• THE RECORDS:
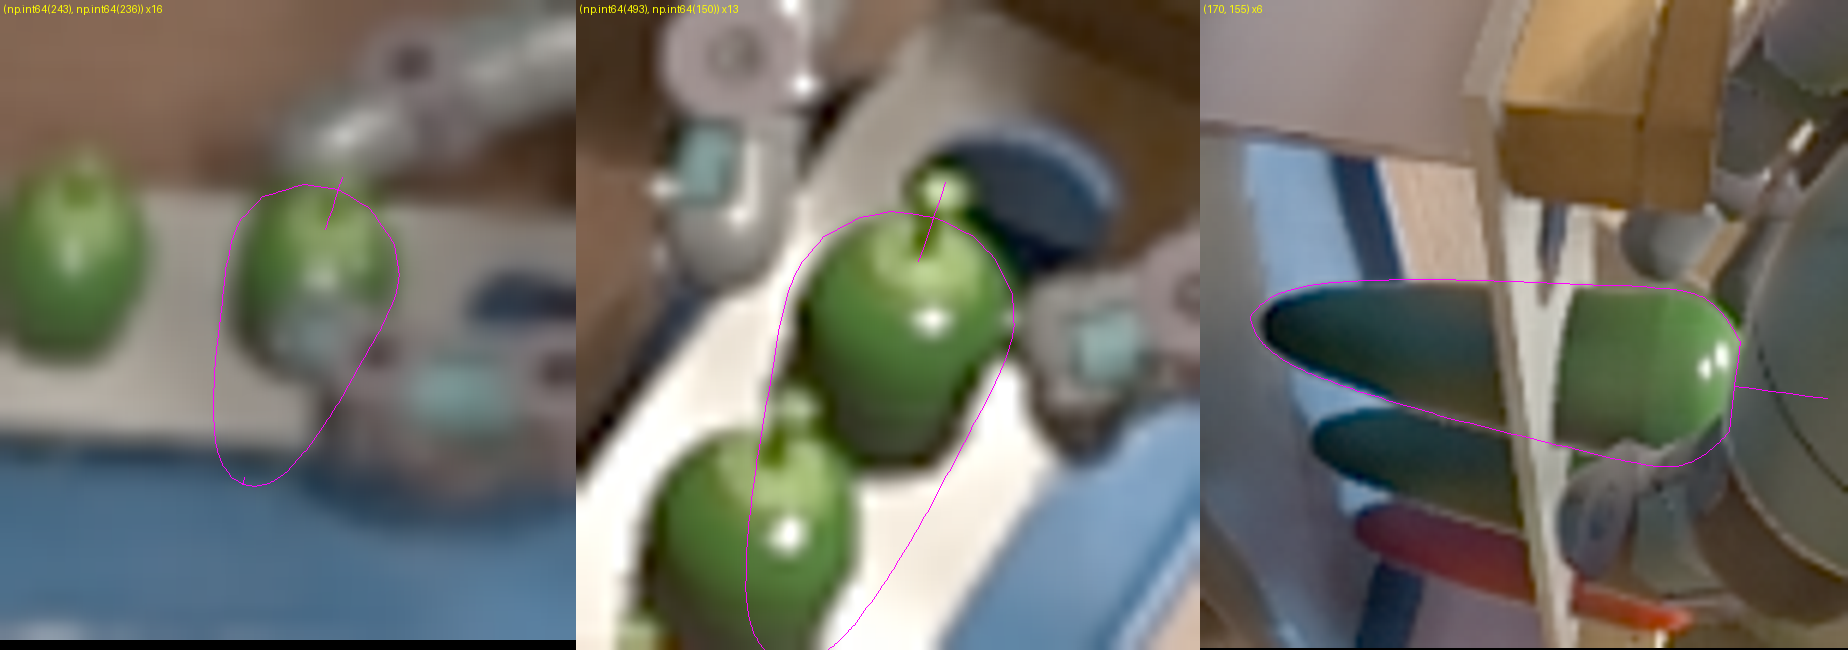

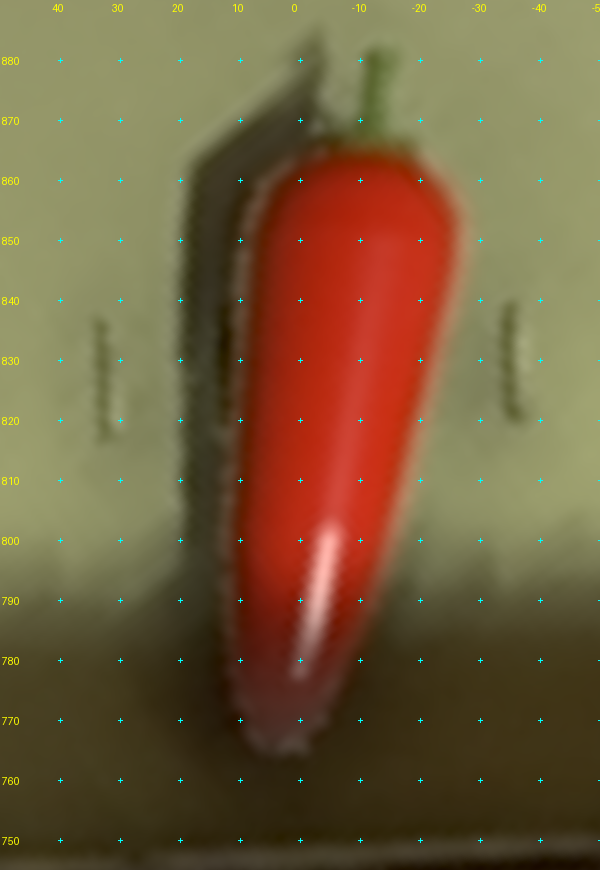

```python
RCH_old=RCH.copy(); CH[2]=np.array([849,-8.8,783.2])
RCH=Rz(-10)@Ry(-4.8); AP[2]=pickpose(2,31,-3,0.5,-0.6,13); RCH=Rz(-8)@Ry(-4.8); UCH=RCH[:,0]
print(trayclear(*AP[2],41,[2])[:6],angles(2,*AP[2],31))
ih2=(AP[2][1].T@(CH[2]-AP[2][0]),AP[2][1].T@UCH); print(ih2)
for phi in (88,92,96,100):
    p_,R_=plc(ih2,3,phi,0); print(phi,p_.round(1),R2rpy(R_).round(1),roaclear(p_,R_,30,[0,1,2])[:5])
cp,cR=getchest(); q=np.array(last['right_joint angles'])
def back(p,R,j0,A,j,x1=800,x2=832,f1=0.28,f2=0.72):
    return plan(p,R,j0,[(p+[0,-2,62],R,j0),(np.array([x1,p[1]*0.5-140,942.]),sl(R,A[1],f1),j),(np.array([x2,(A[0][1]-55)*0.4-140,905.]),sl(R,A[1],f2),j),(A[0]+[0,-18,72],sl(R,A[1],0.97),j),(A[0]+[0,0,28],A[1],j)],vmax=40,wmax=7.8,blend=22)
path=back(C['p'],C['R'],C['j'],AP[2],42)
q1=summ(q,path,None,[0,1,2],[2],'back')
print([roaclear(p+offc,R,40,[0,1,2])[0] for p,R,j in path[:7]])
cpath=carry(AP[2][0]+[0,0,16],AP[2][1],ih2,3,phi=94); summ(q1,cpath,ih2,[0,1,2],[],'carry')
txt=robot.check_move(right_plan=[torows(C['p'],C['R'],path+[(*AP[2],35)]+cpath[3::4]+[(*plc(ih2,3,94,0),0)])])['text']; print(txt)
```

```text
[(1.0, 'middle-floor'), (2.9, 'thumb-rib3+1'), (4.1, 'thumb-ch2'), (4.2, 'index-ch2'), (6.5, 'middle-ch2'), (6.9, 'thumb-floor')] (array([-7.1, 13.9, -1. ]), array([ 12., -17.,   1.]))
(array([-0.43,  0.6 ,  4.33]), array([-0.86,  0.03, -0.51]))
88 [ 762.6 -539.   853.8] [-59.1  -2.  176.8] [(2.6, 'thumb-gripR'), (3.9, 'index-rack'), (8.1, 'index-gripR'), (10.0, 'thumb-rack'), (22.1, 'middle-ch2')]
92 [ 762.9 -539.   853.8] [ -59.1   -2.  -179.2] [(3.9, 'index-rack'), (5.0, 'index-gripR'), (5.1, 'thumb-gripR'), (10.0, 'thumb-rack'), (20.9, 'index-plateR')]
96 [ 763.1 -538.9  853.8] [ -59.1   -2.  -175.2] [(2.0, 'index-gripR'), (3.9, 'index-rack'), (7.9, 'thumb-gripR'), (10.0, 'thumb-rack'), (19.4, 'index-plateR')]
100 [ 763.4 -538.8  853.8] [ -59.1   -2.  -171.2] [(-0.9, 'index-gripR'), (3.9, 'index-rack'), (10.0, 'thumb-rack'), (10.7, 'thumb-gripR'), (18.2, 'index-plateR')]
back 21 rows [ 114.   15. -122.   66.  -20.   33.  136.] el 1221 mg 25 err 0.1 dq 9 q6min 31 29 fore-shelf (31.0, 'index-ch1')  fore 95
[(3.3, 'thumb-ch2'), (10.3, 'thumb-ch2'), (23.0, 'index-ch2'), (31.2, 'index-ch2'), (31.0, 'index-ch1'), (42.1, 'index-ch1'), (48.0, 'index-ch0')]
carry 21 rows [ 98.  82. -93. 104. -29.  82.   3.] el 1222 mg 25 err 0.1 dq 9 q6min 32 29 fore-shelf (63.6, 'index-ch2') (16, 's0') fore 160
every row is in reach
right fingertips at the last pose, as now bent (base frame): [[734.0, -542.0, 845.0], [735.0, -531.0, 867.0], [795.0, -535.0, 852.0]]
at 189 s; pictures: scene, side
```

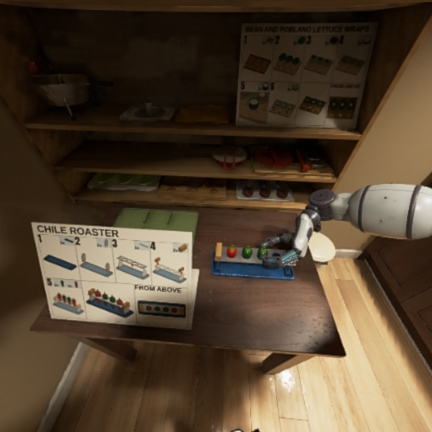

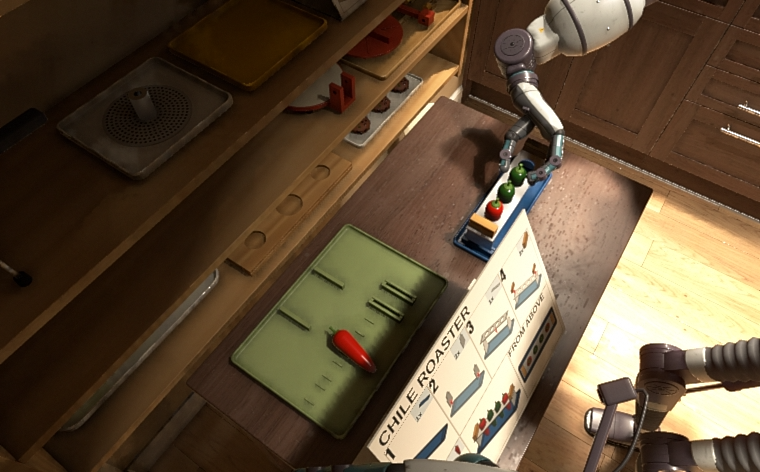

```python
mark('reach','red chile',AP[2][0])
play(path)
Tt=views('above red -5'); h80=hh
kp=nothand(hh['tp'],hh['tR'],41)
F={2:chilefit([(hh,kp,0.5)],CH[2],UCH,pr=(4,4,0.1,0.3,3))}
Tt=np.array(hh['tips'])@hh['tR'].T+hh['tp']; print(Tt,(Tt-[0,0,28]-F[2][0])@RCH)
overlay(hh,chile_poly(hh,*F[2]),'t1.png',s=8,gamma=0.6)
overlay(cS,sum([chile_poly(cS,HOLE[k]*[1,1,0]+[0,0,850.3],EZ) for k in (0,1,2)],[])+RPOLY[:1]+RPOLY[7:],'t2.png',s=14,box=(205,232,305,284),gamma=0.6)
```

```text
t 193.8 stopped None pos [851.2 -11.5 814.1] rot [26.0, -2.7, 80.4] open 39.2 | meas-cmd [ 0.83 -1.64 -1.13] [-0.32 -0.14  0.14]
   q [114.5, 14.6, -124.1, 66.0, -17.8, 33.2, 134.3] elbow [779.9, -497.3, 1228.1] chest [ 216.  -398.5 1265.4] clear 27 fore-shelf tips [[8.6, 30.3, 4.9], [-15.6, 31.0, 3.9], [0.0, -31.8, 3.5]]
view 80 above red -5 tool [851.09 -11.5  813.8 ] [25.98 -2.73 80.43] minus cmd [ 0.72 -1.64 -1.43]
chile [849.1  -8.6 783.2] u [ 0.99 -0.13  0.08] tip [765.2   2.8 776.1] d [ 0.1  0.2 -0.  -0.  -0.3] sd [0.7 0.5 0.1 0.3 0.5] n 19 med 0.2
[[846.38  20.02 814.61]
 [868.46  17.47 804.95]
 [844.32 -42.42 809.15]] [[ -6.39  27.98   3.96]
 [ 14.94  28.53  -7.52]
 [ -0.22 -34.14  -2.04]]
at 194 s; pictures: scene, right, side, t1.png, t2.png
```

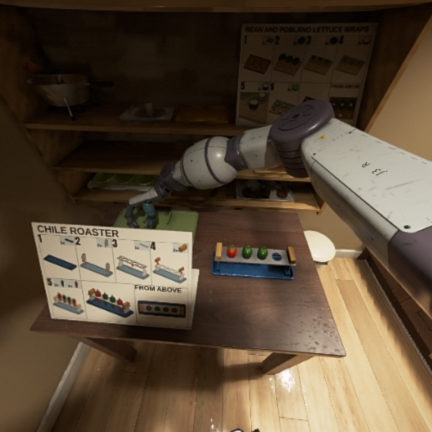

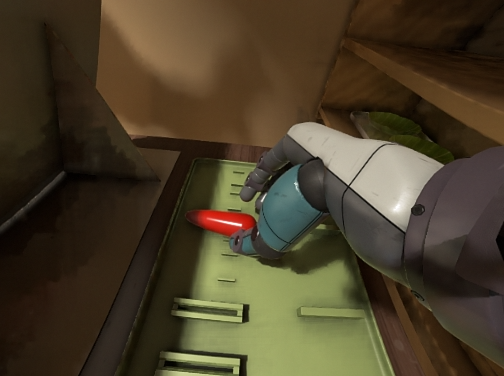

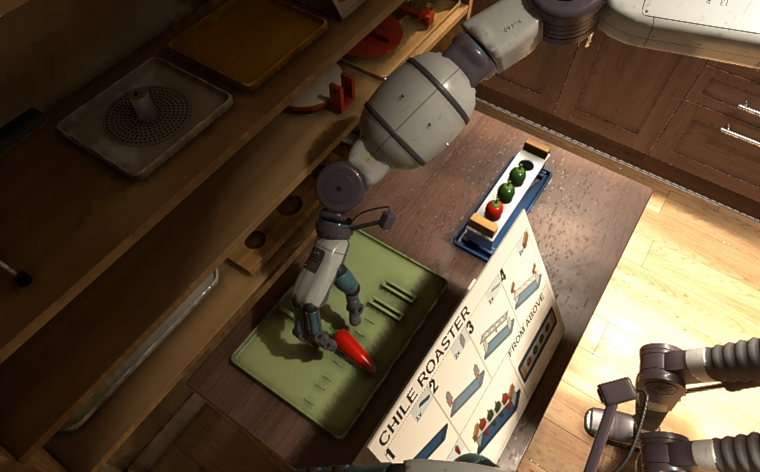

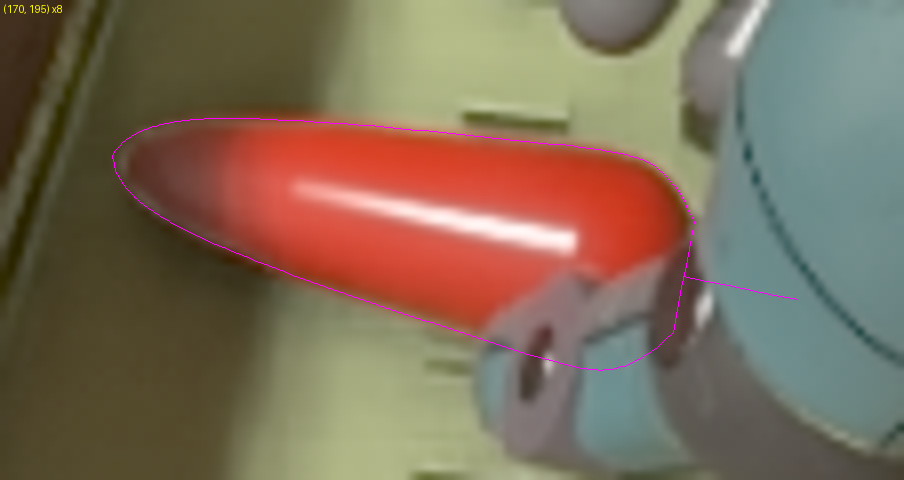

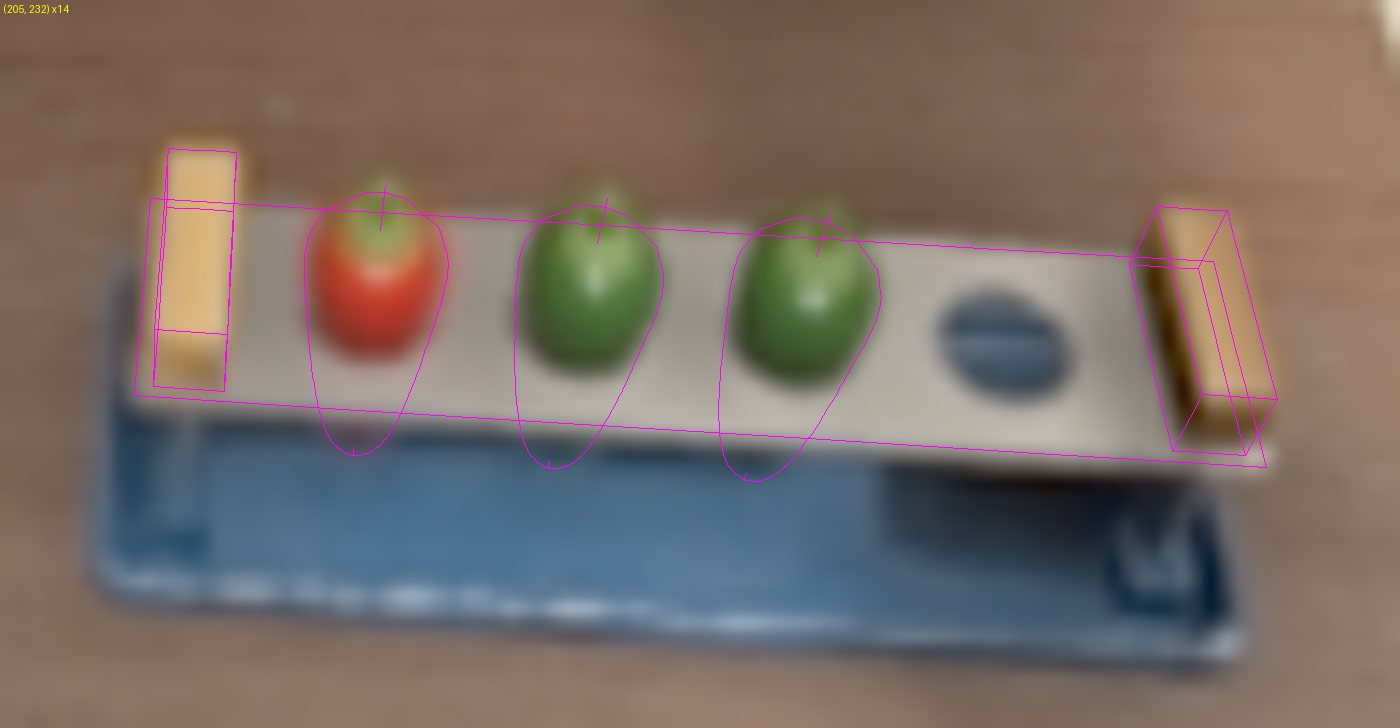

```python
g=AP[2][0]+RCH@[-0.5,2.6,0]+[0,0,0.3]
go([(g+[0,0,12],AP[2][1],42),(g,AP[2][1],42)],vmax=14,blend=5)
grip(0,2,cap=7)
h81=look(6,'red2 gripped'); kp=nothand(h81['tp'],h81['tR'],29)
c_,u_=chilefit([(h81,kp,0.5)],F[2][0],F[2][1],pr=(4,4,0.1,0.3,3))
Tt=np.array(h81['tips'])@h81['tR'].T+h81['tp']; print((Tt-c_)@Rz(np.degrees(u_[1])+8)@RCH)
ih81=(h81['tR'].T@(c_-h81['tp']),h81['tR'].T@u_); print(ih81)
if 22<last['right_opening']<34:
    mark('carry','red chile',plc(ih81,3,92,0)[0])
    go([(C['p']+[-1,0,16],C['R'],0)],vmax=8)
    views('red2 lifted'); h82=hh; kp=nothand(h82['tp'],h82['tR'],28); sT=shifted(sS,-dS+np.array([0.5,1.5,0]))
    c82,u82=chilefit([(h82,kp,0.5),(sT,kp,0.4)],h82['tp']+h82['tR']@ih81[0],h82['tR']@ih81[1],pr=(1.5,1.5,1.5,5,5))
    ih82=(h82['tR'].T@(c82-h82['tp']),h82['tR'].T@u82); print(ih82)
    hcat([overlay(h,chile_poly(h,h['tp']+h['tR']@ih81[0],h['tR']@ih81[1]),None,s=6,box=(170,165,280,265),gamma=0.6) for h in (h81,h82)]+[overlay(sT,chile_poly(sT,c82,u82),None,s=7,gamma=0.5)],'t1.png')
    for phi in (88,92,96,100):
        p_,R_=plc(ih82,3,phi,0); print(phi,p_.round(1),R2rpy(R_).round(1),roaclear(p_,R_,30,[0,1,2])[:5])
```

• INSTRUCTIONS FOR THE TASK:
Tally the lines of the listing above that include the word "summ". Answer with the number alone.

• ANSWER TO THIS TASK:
2